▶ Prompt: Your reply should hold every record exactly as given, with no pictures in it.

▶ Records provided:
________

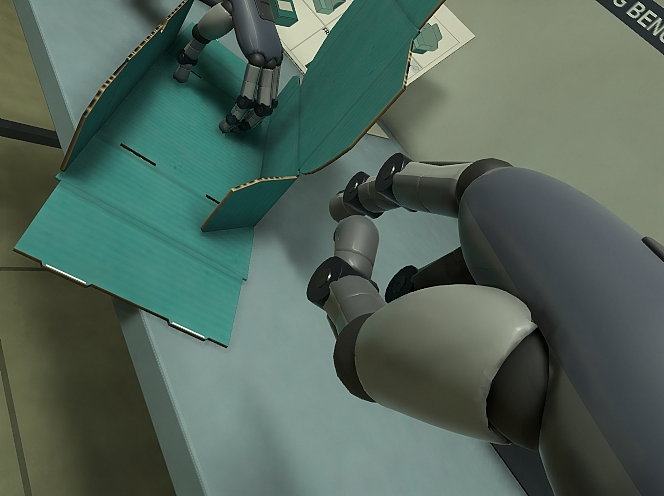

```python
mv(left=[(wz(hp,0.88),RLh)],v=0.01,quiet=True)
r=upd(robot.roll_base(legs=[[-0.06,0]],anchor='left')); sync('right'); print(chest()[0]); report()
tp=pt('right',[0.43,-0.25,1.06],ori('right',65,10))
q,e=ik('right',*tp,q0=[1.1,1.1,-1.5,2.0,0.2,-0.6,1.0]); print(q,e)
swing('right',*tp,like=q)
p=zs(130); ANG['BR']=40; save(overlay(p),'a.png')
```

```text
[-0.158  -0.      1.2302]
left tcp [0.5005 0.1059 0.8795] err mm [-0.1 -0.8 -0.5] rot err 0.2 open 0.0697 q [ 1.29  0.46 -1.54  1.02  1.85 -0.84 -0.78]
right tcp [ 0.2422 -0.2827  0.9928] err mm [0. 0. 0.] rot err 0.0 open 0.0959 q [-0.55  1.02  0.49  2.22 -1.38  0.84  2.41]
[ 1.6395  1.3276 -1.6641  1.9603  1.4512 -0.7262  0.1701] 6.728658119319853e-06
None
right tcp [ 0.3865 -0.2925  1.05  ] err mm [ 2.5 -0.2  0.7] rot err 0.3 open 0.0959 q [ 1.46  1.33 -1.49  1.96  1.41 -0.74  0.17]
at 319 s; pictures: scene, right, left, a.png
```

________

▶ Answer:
```python
mv(left=[(wz(hp,0.88),RLh)],v=0.01,quiet=True)
r=upd(robot.roll_base(legs=[[-0.06,0]],anchor='left')); sync('right'); print(chest()[0]); report()
tp=pt('right',[0.43,-0.25,1.06],ori('right',65,10))
q,e=ik('right',*tp,q0=[1.1,1.1,-1.5,2.0,0.2,-0.6,1.0]); print(q,e)
swing('right',*tp,like=q)
p=zs(130); ANG['BR']=40; save(overlay(p),'a.png')
```

```text
[-0.158  -0.      1.2302]
left tcp [0.5005 0.1059 0.8795] err mm [-0.1 -0.8 -0.5] rot err 0.2 open 0.0697 q [ 1.29  0.46 -1.54  1.02  1.85 -0.84 -0.78]
right tcp [ 0.2422 -0.2827  0.9928] err mm [0. 0. 0.] rot err 0.0 open 0.0959 q [-0.55  1.02  0.49  2.22 -1.38  0.84  2.41]
[ 1.6395  1.3276 -1.6641  1.9603  1.4512 -0.7262  0.1701] 6.728658119319853e-06
None
right tcp [ 0.3865 -0.2925  1.05  ] err mm [ 2.5 -0.2  0.7] rot err 0.3 open 0.0959 q [ 1.46  1.33 -1.49  1.96  1.41 -0.74  0.17]
at 319 s; pictures: scene, right, left, a.png
```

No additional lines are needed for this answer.